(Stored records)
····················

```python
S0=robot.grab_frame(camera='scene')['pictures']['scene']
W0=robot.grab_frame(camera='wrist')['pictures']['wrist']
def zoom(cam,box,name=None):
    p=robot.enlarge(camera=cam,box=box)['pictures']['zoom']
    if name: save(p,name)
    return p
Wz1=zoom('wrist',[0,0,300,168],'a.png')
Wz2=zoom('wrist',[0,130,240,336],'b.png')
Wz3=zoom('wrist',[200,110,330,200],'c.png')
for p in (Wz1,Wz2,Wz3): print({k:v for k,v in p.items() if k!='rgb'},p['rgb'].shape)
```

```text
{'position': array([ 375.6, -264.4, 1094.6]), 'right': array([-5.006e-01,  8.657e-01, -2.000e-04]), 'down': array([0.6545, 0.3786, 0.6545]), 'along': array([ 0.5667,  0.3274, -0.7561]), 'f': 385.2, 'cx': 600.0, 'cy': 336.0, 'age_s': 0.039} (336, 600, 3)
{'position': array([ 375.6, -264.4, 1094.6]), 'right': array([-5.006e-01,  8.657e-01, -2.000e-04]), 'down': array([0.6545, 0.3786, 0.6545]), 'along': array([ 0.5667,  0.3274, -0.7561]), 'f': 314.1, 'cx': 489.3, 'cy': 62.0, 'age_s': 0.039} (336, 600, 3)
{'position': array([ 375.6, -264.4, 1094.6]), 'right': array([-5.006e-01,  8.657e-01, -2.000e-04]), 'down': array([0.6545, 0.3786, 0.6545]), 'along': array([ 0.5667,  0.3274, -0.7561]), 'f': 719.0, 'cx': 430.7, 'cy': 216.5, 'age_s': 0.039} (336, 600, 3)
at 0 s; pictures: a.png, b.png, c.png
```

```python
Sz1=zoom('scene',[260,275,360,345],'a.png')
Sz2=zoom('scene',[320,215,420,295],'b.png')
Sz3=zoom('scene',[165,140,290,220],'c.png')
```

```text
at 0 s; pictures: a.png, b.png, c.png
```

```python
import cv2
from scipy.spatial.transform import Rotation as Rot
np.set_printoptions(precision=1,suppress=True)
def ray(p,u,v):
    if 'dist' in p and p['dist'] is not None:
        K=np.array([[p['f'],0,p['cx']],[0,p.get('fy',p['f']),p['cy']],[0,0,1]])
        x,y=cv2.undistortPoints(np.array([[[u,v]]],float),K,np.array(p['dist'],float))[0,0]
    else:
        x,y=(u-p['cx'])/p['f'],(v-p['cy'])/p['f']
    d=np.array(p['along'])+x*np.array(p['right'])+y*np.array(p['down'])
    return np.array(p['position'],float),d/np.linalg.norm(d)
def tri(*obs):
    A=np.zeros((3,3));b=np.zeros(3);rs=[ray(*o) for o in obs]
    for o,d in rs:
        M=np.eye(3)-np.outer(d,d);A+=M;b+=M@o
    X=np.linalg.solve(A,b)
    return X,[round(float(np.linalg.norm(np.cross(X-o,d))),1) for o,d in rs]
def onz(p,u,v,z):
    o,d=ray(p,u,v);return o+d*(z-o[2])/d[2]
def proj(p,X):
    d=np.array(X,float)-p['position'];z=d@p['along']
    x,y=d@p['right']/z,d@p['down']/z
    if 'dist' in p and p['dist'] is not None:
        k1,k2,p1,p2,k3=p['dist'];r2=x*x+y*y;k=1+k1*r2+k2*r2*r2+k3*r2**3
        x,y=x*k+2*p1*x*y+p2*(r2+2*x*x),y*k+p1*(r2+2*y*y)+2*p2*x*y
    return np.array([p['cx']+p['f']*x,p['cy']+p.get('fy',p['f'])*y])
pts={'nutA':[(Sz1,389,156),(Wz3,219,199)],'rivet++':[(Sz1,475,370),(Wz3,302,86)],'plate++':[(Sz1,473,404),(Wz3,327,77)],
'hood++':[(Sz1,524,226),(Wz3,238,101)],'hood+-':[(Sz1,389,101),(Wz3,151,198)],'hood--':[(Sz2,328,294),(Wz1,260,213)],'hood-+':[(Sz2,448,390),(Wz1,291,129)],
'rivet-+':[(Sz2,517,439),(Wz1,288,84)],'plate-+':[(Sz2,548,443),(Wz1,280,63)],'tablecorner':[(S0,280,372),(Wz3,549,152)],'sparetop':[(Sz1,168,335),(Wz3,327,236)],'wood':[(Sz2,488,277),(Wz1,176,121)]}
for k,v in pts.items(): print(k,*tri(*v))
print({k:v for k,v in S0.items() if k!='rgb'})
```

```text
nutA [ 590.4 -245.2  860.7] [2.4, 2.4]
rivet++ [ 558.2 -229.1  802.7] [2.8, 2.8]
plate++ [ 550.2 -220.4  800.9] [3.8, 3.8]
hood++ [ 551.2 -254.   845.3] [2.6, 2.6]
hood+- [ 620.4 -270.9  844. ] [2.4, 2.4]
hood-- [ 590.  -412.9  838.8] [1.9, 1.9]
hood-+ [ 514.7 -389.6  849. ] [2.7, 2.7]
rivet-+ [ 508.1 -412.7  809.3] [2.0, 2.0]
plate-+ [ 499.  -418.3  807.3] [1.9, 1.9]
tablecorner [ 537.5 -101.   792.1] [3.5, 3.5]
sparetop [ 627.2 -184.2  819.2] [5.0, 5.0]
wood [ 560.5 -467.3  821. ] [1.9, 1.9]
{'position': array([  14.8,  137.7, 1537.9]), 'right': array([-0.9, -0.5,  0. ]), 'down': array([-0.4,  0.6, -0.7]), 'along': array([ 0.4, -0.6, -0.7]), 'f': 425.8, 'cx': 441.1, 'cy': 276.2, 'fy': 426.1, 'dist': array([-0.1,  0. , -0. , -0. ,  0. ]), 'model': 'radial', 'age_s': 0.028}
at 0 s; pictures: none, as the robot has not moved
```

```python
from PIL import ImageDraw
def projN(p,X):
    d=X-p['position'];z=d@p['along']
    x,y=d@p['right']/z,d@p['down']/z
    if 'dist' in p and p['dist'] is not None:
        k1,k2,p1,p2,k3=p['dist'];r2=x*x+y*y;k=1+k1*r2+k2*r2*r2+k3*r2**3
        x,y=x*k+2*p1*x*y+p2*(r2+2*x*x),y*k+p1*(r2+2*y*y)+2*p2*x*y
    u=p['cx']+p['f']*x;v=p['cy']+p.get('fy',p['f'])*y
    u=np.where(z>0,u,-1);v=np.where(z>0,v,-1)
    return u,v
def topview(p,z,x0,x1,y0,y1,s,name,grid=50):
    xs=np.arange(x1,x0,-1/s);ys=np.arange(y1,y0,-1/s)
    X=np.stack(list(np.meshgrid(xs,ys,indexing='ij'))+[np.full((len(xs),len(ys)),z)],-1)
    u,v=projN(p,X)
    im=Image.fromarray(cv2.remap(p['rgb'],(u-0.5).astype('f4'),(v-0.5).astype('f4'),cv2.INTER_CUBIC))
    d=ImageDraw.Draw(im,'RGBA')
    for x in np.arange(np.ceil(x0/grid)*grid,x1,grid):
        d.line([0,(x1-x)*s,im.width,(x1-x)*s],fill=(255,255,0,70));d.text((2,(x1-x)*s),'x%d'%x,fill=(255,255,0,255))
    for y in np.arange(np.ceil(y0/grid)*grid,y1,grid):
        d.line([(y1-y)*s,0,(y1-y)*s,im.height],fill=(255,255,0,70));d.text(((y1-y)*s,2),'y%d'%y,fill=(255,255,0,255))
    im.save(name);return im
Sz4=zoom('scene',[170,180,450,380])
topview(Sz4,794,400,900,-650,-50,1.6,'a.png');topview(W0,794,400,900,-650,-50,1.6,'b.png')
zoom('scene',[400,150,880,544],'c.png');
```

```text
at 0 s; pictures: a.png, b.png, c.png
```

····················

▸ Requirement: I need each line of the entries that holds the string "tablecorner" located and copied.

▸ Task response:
'rivet-+':[(Sz2,517,439),(Wz1,288,84)],'plate-+':[(Sz2,548,443),(Wz1,280,63)],'tablecorner':[(S0,280,372),(Wz3,549,152)],'sparetop':[(Sz1,168,335),(Wz3,327,236)],'wood':[(Sz2,488,277),(Wz1,176,121)]}
tablecorner [ 537.5 -101.   792.1] [3.5, 3.5]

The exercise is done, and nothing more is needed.